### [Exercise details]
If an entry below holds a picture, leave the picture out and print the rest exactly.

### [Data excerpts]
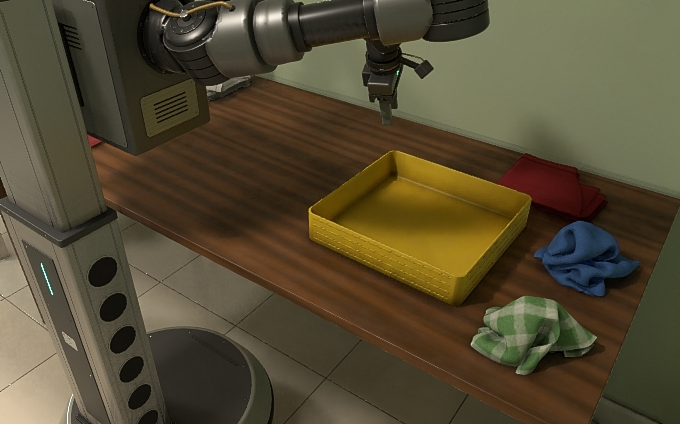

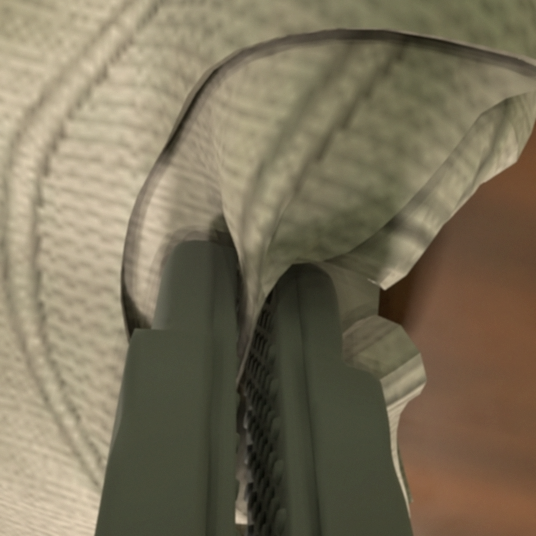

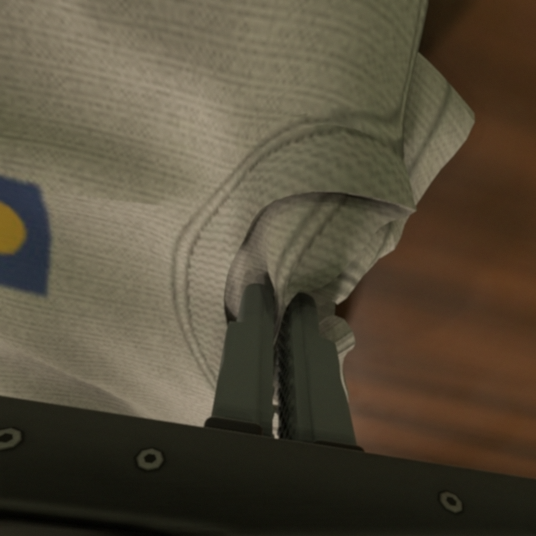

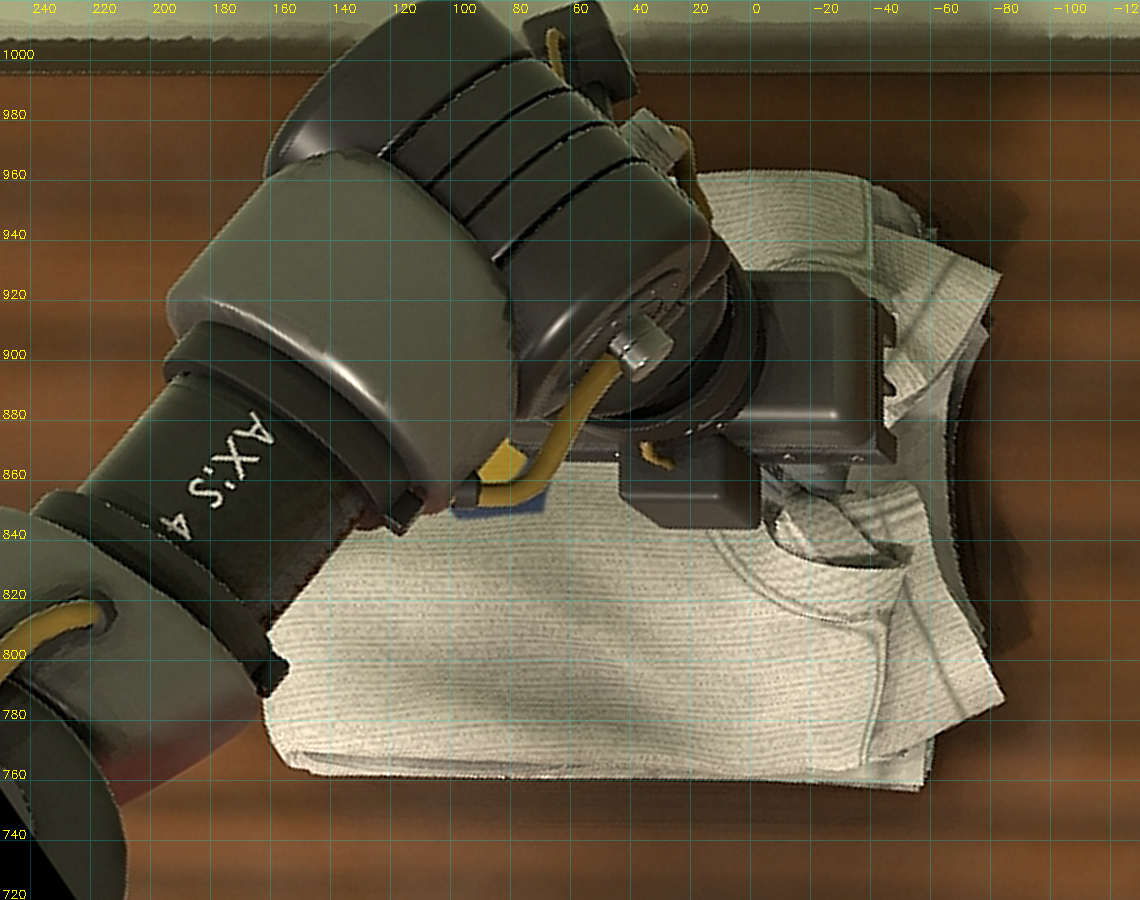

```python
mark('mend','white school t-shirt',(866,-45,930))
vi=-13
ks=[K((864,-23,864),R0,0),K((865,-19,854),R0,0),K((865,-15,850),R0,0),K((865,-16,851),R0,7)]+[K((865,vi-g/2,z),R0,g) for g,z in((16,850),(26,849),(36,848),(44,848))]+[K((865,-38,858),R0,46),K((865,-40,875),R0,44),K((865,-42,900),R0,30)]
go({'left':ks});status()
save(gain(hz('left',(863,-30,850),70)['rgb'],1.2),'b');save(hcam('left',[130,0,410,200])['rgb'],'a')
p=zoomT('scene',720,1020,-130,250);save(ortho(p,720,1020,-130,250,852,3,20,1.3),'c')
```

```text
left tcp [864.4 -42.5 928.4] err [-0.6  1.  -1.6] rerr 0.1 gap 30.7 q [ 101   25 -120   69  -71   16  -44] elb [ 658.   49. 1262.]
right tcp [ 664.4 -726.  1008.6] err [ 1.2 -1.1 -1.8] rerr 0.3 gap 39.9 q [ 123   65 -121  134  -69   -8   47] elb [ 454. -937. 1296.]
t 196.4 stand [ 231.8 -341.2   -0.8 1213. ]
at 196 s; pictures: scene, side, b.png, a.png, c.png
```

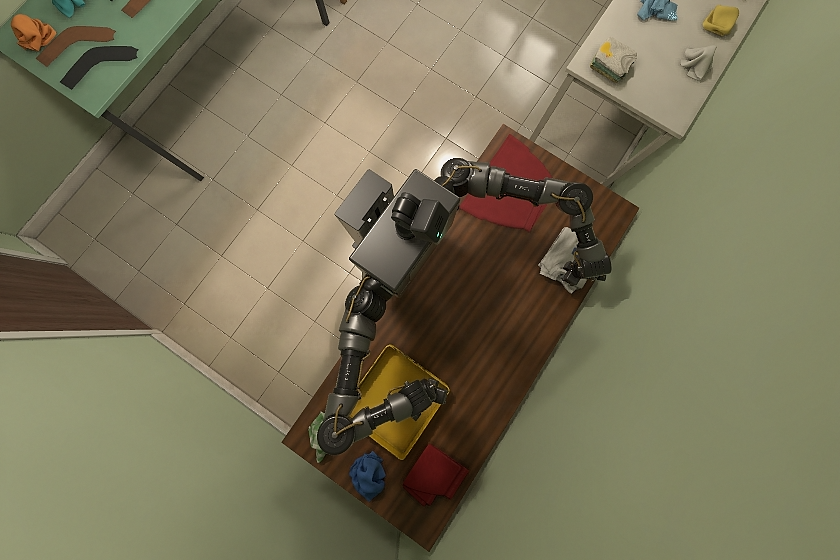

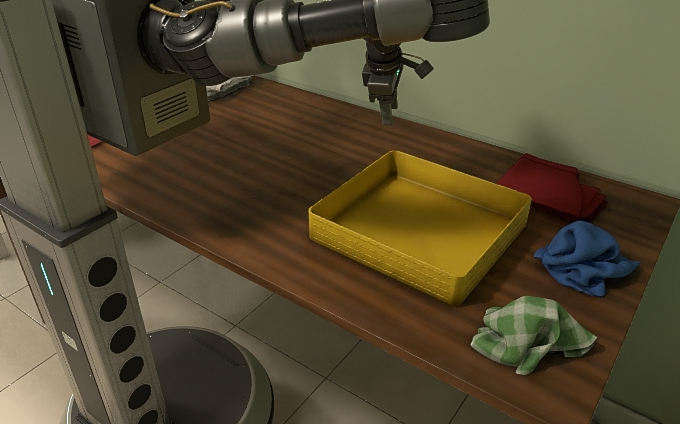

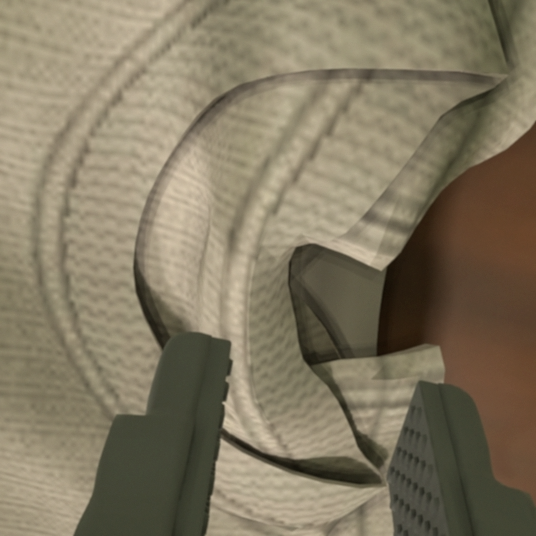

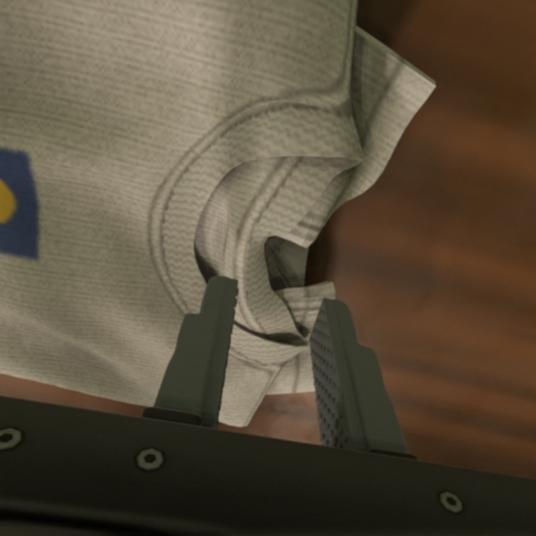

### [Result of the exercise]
```python
mark('mend','white school t-shirt',(866,-45,930))
vi=-13
ks=[K((864,-23,864),R0,0),K((865,-19,854),R0,0),K((865,-15,850),R0,0),K((865,-16,851),R0,7)]+[K((865,vi-g/2,z),R0,g) for g,z in((16,850),(26,849),(36,848),(44,848))]+[K((865,-38,858),R0,46),K((865,-40,875),R0,44),K((865,-42,900),R0,30)]
go({'left':ks});status()
save(gain(hz('left',(863,-30,850),70)['rgb'],1.2),'b');save(hcam('left',[130,0,410,200])['rgb'],'a')
p=zoomT('scene',720,1020,-130,250);save(ortho(p,720,1020,-130,250,852,3,20,1.3),'c')
```

```text
left tcp [864.4 -42.5 928.4] err [-0.6  1.  -1.6] rerr 0.1 gap 30.7 q [ 101   25 -120   69  -71   16  -44] elb [ 658.   49. 1262.]
right tcp [ 664.4 -726.  1008.6] err [ 1.2 -1.1 -1.8] rerr 0.3 gap 39.9 q [ 123   65 -121  134  -69   -8   47] elb [ 454. -937. 1296.]
t 196.4 stand [ 231.8 -341.2   -0.8 1213. ]
at 196 s; pictures: scene, side, b.png, a.png, c.png
```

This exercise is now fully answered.